Bolivia’s legislature has passed a law allowing the use of troops against protesters, a development that has drawn comparatively little international attention despite its significance for democratic governance in Latin America. The legislation authorises the deployment of military forces in domestic policing contexts — a crossing of the civilian-military threshold that, in Latin American history, has rarely ended well for democratic institutions. The move comes amid ongoing political turbulence in Bolivia following the political aftermath of former President Evo Morales’ failed attempts to return to power and the fractured state of the leftist MAS movement that dominated Bolivian politics for two decades.
The received wisdom
The progressive international response to such legislation typically runs along two tracks. One group — largely the Latin American left and its international sympathisers — tends to contextualise it within what they frame as elite resistance to indigenous and popular movements: the military is historically an instrument of right-wing reaction in Latin America, and any expansion of its domestic role is ipso facto suspicious. The other, more liberal-institutionalist group expresses concern about human rights and rule of law but is careful to avoid what might look like American interventionism in Latin American affairs — particularly given the history of US support for military coups in the region.
Both responses contain elements of truth. Latin American militaries do have a deeply problematic historical relationship with democracy. And American commentary on Latin American democratic backsliding does frequently carry the whiff of selective outrage — concern about left-wing authoritarianism that is not matched by equivalent concern about right-wing authoritarianism. These are real objections that a serious analysis must acknowledge.
A different read
But the more important question is what this legislation tells us about the trajectory of Bolivian democracy as an institution, regardless of the political valence of the government passing it. The short answer is: nothing reassuring.
Bolivia has experienced a decade of incremental institutional erosion that has crossed political lines. The crisis began with Morales’ attempt to extend his presidency beyond constitutional limits — a move that led to the disputed 2019 election and the subsequent political violence. The interim government of Jeanine Áñez, which came to power after Morales fled, pursued its opponents with similar ruthlessness. The pattern is one that political scientists call “democratic backsliding by incumbents” — each government normalising a slightly wider set of tools against its opponents, such that the next government inherits both the tools and the precedent.
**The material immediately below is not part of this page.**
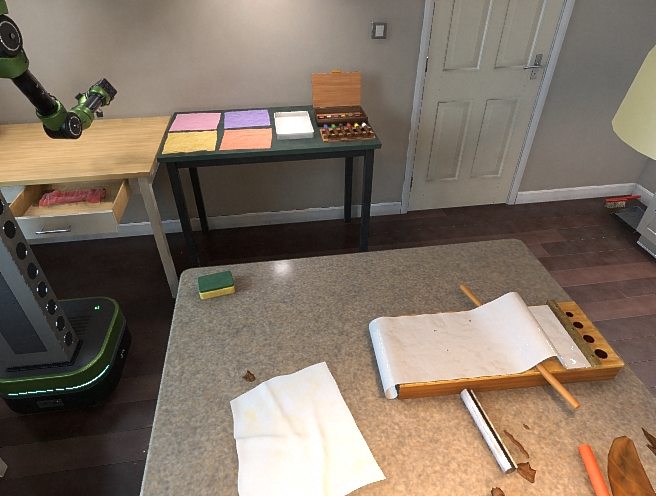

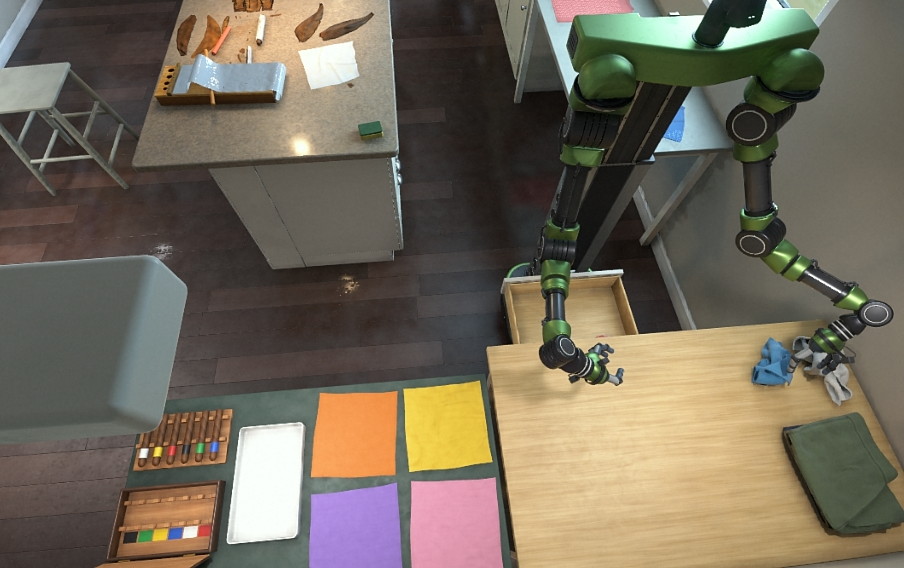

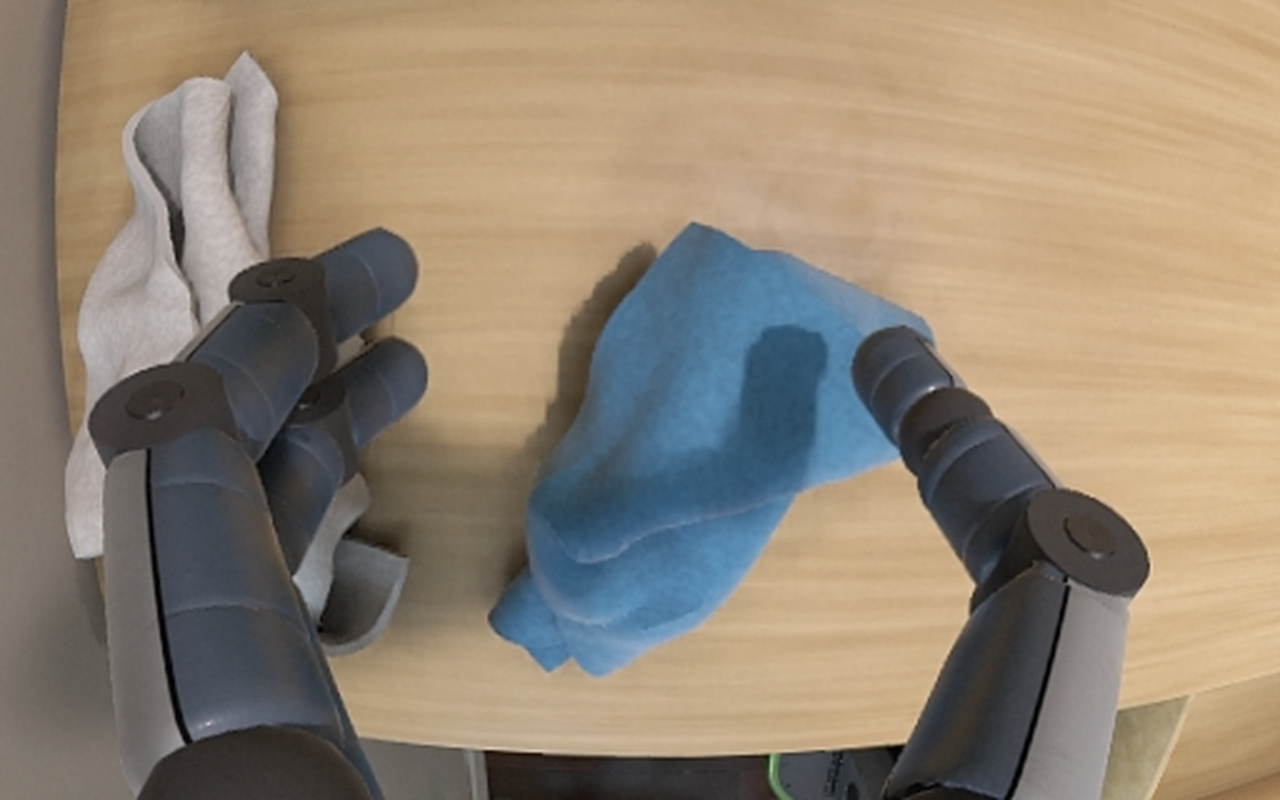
The use of military forces for domestic order is precisely the kind of incremental normalisation that should alarm anyone who cares about long-term democratic stability. In comparative perspective, countries that have allowed the military-civilian threshold to erode — Venezuela being the most extreme example, but also Ecuador, Nicaragua, and now potentially Bolivia — tend to find that the instrument, once deployed, is difficult to put back. The military develops institutional interests in maintaining domestic relevance; executives develop political interests in maintaining access to enforcement capacity beyond the reach of civilian police accountability frameworks.
There is also a disturbing global trend here. Across Latin America, in El Salvador, in Ecuador under Noboa’s state of emergency, and now in Bolivia, democratic governments are discovering that their electorates will, in periods of insecurity and institutional failure, tolerate significant expansions of state coercive power in exchange for a promise of order. The appeal of what political scientists call “authoritarian legalism” — maintaining the forms of law while gutting its constraints on executive power — is not confined to any ideological tradition. Populists of both the left and right have proven equally capable of embracing it when it is electorally convenient.
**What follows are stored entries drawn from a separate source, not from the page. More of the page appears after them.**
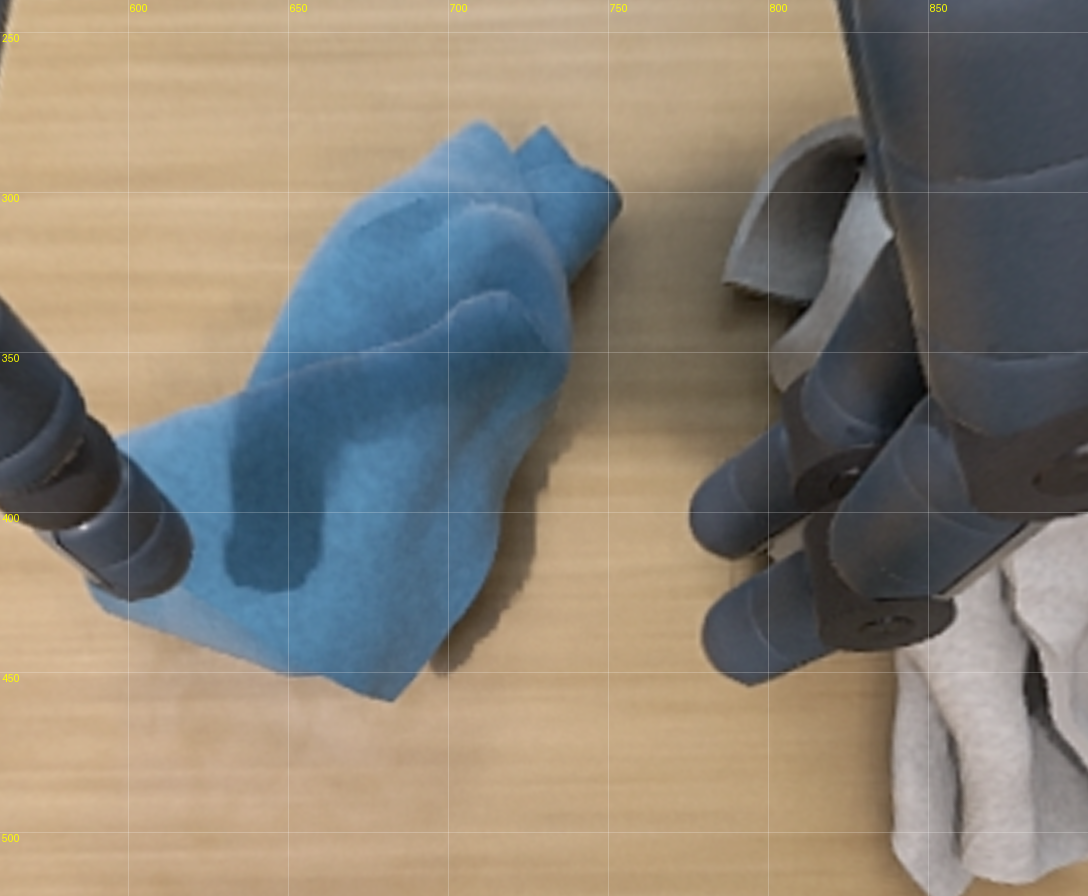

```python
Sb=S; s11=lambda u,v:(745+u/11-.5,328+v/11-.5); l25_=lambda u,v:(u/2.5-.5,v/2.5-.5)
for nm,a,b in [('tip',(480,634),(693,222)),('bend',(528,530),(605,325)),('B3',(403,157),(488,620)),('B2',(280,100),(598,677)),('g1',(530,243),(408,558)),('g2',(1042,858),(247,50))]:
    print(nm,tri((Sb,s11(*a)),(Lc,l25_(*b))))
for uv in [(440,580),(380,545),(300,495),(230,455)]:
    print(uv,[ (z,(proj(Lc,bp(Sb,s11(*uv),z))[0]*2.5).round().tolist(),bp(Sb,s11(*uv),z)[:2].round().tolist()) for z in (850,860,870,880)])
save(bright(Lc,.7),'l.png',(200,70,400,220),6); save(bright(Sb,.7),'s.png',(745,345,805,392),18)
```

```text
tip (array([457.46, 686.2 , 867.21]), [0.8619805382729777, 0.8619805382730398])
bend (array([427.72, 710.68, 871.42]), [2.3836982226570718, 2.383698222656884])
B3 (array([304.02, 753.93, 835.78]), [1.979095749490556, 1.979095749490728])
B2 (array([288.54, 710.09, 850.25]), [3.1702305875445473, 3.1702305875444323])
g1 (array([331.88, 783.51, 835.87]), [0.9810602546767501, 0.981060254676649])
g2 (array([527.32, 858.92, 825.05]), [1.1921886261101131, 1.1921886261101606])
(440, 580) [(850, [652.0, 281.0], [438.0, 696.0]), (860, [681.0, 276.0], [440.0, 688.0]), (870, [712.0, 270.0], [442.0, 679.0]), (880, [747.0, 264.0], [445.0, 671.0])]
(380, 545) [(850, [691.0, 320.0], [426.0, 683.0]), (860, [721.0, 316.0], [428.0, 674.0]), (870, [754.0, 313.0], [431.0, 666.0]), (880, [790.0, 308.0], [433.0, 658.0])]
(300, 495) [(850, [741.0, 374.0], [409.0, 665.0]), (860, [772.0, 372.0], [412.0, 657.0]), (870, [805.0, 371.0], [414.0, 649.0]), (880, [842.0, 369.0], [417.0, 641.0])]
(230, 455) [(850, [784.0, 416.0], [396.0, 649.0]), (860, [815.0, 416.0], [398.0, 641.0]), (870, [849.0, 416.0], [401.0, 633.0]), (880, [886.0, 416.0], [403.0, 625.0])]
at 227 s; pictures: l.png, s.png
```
The right-of-centre case here is not that the Bolivian government is uniquely malign, but rather that the rule of law and civilian supremacy over the military are not naturally occurring or self-sustaining conditions — they require active institutional maintenance, judicial independence, legislative oversight, and a political culture that treats constitutional norms as genuinely binding. Bolivia’s institutions have been weakened by years of political conflict that treated constitutional limits as obstacles rather than foundations. This law is both a symptom and a cause of that deterioration.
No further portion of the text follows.